Алле Марченко показалось мало вернуться к тексту, доставшемуся первым читателям книги, ей захотелось погрузиться еще глубже — в черновики произведения. Они сохранились не полностью, но хватило и немногих. Отправной момент: «…в черновике романа Печорин назван человеком толпы: “…принадлежал к толпе”» (с. 123). А для беспристрастного взгляда захотелось постигнуть Печорина через его портрет. Но тут… тут исследовательница становится жертвой парадокса: стремясь понять писателя (дело святое!), она выворачивает суждения писателя наизнанку. Оправданием такой процедуры для нее служит предисловие (которое сама же требовала из понимания книги исключить!). Здесь сказано: «Эта книга испытала на себе еще недавно несчастную доверчивость некоторых читателей к буквальному значению слов». Ага — вот он, ключ! Писатель сетует на публику, которая «не понимает басни, если в конце ее не находит нравоучения». Ну, нравоучения нет — не беда, обойдемся и без него; зато какое ценное указание: всю книгу надо читать, как басню!
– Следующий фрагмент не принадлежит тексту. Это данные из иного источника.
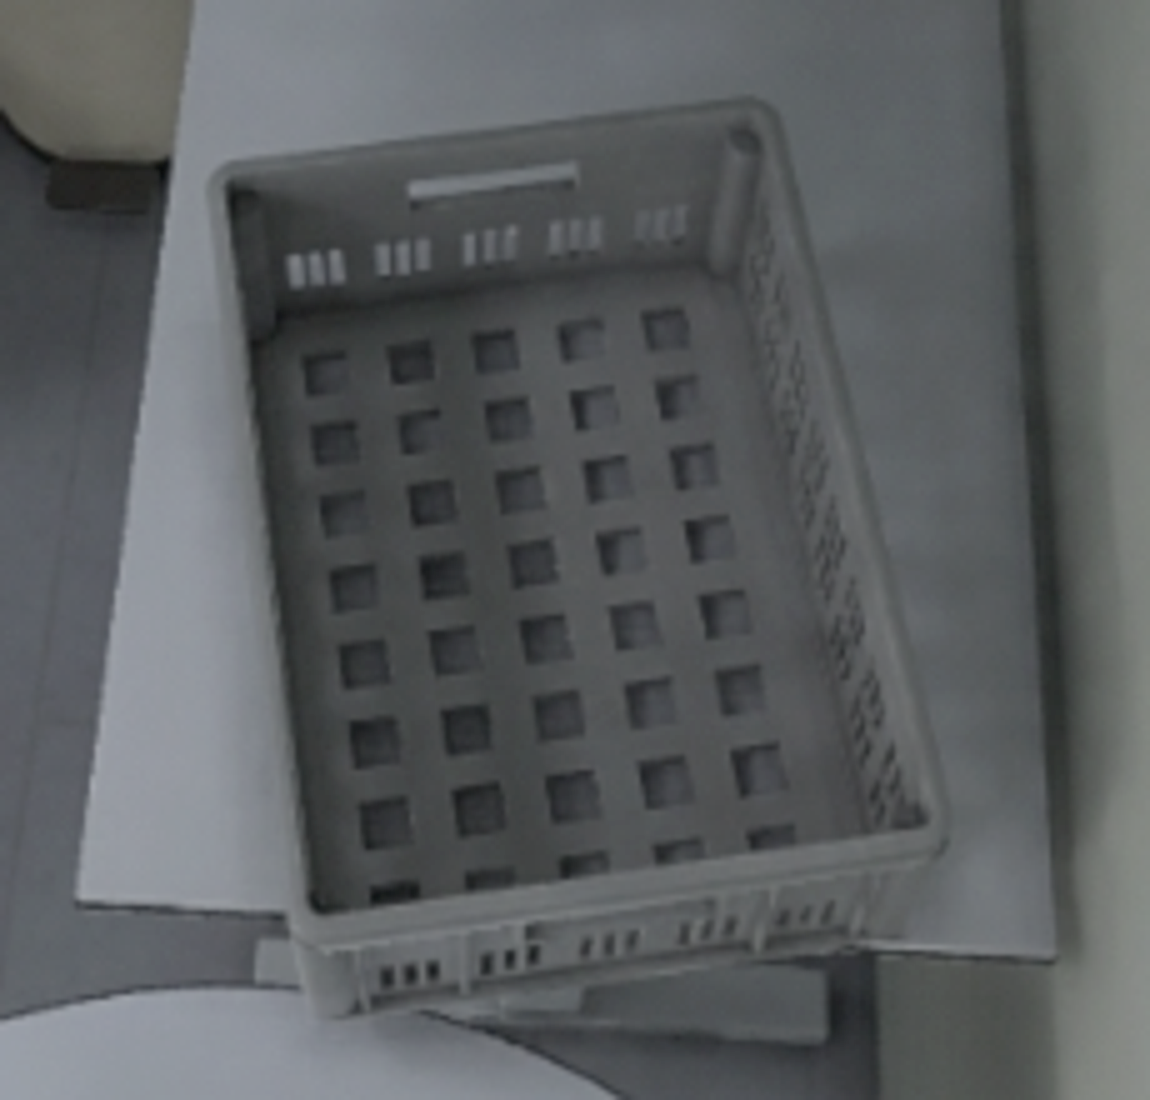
Ведь в черновике (!) портрет Печорина включал сравнение героя с тигром: это же прямое использование басенного приема — изображение человека через посредство сходного с ним характером или повадками животного!
Остается такое ощущение: исследовательница прибегает к черновикам для того, чтобы резче очернить героя.
Еще принципиальное суждение: «в порядочной книге <за эпитетом, так уж и быть, оставим буквальное значение> явная брань не может иметь места»; изобретено орудие более эффективное, оно наносит верный удар «под одеждою лести». Вот оно! Надо скинуть с предметов их ложное покрывало!
Так что портрет Печорина Аллой Марченко не пересказывается: он создается заново. «…В физическом отношении Печорин задуман и вылеплен безупречно; это почти выставочный экземпляр человеческой природы». (Вот он, покров лести: сорвать!). «Но природа допустила оплошность. Душа, заключенная в совершенной оболочке, заражена классической русской хворью: леностью. В черновике сказано прямо: “единственно от лени” Печорин не сделал ни одного усилия, чтобы выбиться из толпы. Отказавшись от слишком уж открытого разъяснения своего отношения к герою романа, мотив “лени” — не физической, а душевной, Лермонтов из текста не изъял. Походка Печорина не только небрежна, но и ленива; его поза, когда он присел на скамью, выразила “какую-то нервическую слабость”; его взгляд равнодушно спокоен. И все это при скором обращении крови и крепком телосложении!» (с. 127).
Исследовательница и здесь прочно привязывает Печорина к «толпе». Понятно, что это толпа не уличная, а условная, «светская». Вроде такой: «Толпа мазуркой занята». К сходному сравнению прибегает и А. Марченко: в портрете Печорина заметна «расслабленность нервическая и физическая; усталость от жизни, похожей на никогда не кончающийся утомительный бал. А вот обещаний будущности нет. Григорий Александрович — человек без будущего». Путешествие в Персию для него — «это очередная “гремушка”, дорогая и престижная игрушка для так и не ставшего мужчиной беленького мальчика!» (с. 127).
А. Марченко угодно всячески уязвить Печорина его светскими привычками, даже и таким образом: «В контексте Портрета ослепительно чистое белье, изобличающее “привычки порядочного человека”, и в самом деле изобличает: отдает иронией и отнюдь не доброй». Укол контрастом: «мало следил за безупречностью своего мундира сам Лермонтов…» (с. 128). Почему чьи-либо привычки, даже автора, должны стать универсальными? Почему привычки героя в одежде надо было срисовывать с себя? К тому же автор и герой не на равных: Лермонтов к мундиру симпатии не имеет и охотно поменял бы его на партикулярную одежду, герой, будучи в отставке, волен выбирать одежду по вкусу.
А. Марченко комментирует заключение рассказчика о «физиогномии» Печорина из числа тех, «которые особенно нравятся женщинам светским»: «Казалось бы, портретист делает своей модели комплимент, но это лишь дипломатическая уловка, скрывающая насмешку» (с. 129). Можно было бы подивиться проницательности исследовательницы, но проницательности тут нет, а продолжается взятый курс переворачивать детали текста.